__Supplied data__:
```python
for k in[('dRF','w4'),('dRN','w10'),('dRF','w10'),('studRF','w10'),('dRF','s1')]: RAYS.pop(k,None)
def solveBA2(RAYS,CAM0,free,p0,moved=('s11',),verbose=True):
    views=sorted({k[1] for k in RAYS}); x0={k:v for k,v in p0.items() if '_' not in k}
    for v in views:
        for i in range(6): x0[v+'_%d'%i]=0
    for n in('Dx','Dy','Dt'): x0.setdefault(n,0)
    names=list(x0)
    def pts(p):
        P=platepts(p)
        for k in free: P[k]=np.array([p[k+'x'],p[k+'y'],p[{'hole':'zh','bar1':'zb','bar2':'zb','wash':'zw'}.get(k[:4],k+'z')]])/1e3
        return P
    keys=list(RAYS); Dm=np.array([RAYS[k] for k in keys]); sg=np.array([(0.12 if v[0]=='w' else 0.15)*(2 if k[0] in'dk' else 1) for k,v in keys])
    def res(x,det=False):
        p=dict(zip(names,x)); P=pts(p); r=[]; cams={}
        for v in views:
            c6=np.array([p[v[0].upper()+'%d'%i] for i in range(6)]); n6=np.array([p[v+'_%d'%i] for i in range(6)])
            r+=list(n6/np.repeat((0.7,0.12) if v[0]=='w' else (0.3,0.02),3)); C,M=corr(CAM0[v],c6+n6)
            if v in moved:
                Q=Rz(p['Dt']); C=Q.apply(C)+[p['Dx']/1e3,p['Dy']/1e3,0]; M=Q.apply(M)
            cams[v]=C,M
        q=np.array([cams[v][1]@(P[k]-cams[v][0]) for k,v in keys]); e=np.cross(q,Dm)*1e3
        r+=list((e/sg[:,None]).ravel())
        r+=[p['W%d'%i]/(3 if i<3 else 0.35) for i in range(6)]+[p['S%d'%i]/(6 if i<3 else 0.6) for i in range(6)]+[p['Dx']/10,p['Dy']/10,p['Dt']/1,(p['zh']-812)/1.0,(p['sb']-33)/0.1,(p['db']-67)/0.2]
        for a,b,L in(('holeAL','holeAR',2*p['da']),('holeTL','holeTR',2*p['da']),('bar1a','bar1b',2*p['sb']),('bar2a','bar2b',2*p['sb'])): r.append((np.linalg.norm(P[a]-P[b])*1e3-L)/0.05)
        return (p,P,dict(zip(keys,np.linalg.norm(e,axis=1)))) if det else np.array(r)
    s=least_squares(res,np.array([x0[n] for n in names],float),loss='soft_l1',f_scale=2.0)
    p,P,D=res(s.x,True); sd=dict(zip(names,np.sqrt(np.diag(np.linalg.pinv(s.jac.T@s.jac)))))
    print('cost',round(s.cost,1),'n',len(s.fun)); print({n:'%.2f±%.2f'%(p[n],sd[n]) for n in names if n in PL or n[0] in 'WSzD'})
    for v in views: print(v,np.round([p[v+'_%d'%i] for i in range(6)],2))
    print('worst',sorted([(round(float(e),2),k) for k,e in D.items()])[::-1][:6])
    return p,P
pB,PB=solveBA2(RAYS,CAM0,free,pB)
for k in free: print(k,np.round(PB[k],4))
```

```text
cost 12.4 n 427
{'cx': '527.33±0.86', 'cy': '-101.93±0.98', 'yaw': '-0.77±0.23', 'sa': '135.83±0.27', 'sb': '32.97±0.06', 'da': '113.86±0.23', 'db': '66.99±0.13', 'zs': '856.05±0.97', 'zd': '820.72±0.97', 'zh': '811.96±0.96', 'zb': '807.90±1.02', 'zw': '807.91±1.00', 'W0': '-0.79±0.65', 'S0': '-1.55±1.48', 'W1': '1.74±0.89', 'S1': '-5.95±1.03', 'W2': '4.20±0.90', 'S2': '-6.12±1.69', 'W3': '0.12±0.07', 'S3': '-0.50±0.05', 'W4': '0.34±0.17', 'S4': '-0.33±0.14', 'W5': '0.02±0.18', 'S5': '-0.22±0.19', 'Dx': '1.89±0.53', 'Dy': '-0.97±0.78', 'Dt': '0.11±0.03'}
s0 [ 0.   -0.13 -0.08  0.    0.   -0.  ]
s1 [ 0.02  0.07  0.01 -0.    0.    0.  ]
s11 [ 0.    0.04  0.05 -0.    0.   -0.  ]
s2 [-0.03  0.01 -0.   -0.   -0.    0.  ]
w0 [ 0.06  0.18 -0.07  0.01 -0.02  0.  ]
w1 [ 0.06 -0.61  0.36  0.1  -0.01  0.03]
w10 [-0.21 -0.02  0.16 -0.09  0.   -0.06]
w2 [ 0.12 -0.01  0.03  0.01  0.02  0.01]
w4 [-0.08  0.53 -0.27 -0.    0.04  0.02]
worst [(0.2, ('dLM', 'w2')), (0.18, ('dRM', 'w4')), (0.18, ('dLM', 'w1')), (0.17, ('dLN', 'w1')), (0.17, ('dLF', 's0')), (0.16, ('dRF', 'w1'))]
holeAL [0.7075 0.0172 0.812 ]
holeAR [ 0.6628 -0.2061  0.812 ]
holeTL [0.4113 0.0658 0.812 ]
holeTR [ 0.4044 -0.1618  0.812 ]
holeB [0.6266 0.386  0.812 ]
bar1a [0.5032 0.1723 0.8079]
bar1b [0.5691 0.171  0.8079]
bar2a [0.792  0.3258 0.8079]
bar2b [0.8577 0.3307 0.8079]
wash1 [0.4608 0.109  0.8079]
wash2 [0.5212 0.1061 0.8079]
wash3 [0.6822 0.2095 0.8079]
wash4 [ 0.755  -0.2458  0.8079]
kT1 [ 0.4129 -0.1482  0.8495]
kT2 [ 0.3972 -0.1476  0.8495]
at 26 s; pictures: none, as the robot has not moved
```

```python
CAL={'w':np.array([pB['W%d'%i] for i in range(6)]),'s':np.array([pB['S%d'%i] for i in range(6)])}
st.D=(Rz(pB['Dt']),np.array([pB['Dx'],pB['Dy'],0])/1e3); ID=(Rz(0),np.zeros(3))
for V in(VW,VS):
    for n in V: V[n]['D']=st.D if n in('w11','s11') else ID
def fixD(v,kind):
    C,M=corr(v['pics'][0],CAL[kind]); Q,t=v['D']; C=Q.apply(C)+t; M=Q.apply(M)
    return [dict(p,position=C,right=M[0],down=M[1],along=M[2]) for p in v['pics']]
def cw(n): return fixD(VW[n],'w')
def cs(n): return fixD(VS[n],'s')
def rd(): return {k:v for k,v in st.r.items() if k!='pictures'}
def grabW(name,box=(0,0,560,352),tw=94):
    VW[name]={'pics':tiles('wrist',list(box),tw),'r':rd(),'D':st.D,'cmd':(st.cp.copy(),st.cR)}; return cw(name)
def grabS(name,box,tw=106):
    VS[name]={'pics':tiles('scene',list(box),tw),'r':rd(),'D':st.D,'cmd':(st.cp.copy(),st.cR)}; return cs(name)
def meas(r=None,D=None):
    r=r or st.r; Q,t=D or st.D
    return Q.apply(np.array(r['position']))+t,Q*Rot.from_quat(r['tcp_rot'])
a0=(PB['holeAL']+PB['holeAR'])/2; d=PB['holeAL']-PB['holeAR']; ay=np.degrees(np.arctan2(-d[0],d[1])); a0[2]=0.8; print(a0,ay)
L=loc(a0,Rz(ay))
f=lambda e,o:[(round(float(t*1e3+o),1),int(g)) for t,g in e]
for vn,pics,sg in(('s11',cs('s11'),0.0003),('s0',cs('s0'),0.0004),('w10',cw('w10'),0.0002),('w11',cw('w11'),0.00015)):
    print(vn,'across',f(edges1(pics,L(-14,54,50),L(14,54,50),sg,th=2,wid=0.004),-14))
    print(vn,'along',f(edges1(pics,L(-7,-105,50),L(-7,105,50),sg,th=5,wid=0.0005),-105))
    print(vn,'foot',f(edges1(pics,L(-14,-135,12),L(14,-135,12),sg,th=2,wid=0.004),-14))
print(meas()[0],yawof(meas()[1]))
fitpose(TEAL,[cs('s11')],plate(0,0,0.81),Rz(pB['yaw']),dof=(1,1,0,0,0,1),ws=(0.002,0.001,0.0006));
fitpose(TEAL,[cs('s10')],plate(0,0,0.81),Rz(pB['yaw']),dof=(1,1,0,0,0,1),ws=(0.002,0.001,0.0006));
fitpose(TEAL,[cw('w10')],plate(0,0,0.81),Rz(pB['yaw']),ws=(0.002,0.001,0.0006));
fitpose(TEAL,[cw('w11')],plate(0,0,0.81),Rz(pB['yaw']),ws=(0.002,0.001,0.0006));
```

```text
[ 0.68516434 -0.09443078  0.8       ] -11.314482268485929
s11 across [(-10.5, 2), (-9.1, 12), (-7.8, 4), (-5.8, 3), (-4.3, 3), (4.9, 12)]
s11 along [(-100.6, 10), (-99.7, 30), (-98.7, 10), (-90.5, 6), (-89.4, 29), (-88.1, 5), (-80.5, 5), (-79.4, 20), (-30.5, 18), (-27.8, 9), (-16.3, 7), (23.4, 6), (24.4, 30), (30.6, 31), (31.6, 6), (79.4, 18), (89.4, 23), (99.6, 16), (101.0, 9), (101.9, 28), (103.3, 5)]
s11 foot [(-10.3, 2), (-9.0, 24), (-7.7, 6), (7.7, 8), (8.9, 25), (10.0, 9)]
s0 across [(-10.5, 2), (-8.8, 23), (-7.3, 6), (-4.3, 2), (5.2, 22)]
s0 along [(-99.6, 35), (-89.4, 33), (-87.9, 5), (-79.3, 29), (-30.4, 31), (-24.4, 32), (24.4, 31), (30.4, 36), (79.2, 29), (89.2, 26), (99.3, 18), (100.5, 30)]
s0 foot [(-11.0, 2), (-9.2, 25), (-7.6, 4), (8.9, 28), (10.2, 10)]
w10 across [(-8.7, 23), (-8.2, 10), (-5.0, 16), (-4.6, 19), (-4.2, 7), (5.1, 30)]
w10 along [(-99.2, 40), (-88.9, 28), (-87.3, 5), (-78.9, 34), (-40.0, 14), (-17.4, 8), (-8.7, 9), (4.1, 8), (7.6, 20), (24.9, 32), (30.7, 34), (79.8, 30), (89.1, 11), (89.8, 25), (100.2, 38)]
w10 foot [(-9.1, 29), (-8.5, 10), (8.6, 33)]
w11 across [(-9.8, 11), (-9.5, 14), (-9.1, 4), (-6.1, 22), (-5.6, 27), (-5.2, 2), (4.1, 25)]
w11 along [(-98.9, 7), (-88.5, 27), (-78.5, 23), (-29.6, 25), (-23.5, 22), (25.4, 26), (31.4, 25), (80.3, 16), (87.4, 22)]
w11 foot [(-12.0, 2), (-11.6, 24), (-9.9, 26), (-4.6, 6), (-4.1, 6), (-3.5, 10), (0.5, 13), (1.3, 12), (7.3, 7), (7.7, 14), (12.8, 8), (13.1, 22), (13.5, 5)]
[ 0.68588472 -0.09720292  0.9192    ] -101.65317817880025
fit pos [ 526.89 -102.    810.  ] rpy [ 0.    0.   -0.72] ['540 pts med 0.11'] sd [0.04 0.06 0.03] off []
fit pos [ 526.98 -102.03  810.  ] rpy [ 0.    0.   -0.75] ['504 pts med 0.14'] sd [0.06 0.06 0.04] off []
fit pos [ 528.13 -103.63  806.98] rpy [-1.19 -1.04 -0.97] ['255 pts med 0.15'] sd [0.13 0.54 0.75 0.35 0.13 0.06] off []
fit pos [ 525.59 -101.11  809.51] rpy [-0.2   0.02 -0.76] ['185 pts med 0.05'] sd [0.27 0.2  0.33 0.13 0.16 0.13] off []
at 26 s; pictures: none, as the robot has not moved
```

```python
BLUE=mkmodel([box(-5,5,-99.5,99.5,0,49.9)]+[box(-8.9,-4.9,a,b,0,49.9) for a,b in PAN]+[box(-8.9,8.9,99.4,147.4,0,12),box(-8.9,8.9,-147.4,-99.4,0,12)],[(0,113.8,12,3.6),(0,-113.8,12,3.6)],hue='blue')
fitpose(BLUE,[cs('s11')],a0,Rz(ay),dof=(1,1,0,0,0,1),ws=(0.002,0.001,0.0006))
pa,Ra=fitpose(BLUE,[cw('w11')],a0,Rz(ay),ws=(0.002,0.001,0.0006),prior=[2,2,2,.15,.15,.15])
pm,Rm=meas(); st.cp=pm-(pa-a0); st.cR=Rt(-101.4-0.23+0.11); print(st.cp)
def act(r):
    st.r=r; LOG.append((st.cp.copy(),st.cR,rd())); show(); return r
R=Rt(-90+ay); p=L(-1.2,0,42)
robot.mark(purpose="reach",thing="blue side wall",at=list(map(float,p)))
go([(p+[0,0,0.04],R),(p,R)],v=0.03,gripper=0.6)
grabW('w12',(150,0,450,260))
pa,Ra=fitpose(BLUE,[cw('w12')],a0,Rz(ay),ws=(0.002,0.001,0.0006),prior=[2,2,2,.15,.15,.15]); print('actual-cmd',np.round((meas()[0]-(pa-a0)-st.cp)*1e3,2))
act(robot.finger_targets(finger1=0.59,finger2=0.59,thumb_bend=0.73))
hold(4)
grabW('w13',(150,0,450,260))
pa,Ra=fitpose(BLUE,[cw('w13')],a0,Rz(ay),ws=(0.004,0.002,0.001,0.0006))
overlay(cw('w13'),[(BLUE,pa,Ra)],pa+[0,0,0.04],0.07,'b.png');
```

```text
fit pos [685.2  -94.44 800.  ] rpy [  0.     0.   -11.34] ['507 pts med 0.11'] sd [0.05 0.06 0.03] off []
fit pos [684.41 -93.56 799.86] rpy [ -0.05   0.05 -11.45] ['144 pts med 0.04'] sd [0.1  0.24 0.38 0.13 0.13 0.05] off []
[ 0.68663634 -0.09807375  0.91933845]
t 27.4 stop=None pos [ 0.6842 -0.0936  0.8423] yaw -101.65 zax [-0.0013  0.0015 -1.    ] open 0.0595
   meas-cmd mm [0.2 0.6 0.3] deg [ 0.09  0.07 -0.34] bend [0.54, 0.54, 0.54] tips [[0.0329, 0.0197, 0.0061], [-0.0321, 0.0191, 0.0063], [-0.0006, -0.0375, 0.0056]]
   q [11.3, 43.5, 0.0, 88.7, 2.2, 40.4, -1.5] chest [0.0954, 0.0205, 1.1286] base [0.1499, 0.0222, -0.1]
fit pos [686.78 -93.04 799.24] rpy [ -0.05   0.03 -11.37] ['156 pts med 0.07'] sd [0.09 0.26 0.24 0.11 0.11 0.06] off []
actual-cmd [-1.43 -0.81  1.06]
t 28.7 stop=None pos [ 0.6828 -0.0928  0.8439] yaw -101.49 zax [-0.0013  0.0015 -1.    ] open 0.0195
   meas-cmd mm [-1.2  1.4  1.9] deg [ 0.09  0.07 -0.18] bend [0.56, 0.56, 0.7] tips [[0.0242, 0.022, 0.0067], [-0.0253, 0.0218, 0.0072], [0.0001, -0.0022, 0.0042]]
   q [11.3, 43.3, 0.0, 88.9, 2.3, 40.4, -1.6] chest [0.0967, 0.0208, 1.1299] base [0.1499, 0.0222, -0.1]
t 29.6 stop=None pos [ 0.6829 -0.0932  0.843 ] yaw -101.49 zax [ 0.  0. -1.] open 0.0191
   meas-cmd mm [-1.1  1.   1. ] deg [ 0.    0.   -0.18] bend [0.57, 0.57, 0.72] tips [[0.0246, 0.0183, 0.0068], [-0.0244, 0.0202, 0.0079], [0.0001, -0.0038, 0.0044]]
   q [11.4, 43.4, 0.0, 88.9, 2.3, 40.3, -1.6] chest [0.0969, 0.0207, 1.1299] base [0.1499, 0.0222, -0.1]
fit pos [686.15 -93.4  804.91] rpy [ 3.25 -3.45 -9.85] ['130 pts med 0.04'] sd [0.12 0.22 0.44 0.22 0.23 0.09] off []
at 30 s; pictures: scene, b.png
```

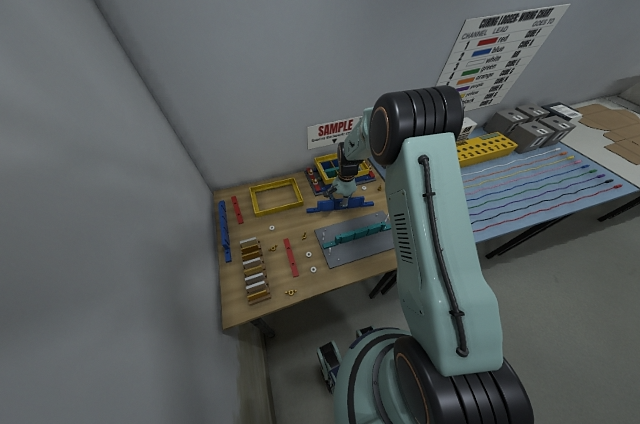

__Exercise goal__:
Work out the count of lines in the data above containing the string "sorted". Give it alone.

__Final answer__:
2